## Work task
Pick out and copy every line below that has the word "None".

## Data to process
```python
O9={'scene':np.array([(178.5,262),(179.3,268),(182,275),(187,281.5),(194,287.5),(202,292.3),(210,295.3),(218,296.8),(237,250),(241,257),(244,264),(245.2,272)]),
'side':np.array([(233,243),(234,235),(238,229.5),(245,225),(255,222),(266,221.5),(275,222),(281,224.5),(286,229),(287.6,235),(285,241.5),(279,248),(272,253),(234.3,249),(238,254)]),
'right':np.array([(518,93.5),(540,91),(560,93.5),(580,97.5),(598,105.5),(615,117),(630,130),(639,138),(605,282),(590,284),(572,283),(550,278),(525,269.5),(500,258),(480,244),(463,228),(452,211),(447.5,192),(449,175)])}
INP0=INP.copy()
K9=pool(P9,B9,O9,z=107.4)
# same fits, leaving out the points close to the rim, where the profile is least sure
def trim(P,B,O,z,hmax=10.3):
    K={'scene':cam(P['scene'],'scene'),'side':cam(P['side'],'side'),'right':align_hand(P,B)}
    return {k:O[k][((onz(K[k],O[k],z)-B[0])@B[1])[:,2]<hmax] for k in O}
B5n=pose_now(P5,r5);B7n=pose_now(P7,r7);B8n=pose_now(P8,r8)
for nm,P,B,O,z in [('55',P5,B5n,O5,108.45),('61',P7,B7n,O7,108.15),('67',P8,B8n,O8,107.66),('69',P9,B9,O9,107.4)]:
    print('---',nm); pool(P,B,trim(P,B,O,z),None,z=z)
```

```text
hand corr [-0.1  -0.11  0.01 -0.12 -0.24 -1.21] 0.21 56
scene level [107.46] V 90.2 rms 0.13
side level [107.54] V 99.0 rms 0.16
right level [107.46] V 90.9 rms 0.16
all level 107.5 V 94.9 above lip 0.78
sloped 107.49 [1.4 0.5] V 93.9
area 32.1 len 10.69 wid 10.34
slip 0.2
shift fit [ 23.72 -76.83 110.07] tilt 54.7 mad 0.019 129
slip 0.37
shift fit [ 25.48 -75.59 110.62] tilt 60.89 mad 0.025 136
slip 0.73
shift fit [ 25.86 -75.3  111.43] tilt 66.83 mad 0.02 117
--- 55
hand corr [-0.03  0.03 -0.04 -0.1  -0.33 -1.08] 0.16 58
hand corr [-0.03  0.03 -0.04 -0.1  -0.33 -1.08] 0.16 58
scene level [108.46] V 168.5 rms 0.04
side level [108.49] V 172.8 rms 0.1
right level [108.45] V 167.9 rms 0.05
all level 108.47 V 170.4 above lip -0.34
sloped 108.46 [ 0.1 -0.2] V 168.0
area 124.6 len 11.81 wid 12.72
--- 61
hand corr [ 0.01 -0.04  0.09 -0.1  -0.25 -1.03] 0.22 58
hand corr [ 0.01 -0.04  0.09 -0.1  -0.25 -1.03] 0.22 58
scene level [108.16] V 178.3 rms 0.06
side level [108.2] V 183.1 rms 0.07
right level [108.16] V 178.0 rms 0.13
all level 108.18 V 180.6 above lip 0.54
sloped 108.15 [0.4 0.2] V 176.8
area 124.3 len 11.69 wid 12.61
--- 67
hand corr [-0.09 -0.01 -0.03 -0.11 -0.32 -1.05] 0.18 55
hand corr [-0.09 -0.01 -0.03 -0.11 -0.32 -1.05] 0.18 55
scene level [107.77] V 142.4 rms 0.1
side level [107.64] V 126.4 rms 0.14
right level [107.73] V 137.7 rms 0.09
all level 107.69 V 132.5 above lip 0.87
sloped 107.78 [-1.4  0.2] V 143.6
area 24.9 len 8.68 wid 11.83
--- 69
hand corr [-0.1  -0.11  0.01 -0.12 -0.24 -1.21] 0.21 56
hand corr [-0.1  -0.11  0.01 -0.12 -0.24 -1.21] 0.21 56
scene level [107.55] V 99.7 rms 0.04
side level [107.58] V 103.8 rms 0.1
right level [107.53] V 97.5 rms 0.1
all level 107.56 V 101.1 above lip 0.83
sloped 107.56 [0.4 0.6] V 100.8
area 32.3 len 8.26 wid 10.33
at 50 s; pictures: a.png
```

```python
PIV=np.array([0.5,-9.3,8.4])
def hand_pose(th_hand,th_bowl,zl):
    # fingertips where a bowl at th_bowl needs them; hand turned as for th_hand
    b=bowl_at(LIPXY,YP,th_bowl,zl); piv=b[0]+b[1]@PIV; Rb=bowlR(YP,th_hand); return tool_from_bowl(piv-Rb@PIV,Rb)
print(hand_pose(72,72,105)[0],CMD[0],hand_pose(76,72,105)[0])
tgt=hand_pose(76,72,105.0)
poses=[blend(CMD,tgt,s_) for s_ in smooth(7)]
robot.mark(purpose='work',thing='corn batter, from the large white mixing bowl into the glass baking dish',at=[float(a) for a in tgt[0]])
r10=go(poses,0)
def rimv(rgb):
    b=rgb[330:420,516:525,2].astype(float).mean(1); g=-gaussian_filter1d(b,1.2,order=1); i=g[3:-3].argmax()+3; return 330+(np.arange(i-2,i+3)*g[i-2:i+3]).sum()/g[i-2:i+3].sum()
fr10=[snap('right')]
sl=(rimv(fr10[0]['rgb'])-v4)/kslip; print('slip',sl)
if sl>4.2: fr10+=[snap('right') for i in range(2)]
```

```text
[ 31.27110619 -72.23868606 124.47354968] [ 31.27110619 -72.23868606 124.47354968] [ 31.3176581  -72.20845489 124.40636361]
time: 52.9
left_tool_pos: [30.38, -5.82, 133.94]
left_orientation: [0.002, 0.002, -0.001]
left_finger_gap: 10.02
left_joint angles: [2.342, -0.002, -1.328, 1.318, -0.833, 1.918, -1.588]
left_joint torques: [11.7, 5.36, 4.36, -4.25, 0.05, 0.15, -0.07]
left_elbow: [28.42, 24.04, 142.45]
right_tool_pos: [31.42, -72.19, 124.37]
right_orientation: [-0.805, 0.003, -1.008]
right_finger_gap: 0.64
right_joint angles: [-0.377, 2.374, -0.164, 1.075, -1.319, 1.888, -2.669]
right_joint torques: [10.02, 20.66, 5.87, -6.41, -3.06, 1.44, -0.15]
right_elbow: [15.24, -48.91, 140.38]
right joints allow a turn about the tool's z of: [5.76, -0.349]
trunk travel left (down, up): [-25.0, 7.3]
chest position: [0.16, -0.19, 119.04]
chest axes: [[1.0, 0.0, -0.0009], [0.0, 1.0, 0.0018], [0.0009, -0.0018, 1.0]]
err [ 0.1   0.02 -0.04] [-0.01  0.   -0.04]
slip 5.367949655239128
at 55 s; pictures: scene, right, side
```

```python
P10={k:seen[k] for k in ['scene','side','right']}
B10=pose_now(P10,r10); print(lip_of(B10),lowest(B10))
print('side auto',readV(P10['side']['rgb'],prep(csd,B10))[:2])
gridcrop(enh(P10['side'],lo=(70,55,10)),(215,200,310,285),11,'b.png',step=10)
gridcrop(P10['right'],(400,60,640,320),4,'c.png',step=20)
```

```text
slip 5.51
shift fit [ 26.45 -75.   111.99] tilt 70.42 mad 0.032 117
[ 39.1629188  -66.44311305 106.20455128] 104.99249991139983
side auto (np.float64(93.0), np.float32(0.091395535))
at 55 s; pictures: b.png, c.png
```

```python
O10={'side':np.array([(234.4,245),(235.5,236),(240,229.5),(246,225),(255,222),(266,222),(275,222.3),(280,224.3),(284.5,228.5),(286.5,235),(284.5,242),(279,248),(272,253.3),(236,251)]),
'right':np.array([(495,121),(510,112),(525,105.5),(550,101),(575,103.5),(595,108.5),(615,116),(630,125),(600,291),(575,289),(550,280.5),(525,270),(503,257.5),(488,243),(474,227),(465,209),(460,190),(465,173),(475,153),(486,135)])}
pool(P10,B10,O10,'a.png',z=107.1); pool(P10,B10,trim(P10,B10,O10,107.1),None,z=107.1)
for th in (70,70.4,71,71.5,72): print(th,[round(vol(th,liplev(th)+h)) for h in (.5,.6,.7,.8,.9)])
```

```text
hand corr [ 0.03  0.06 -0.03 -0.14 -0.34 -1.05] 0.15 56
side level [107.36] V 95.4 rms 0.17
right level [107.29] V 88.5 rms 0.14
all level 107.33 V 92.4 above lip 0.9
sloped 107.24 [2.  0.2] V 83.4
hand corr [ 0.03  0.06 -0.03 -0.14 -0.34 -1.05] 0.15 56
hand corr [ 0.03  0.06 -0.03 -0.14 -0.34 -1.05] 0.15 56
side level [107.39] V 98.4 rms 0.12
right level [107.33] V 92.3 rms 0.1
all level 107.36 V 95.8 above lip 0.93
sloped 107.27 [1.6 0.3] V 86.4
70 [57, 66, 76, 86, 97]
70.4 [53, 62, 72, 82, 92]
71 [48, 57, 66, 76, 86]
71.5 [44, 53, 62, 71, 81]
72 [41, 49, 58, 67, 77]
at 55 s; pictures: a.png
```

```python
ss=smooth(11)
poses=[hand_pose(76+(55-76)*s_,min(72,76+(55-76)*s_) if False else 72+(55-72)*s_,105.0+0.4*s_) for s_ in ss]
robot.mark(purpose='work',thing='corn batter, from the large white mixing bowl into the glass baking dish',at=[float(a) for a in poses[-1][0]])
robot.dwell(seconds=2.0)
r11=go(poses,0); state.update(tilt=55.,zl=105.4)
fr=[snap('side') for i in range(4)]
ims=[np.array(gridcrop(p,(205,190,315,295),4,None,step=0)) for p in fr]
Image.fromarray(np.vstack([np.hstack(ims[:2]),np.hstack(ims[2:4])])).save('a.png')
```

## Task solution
    print('---',nm); pool(P,B,trim(P,B,O,z),None,z=z)
pool(P10,B10,O10,'a.png',z=107.1); pool(P10,B10,trim(P10,B10,O10,107.1),None,z=107.1)
ims=[np.array(gridcrop(p,(205,190,315,295),4,None,step=0)) for p in fr]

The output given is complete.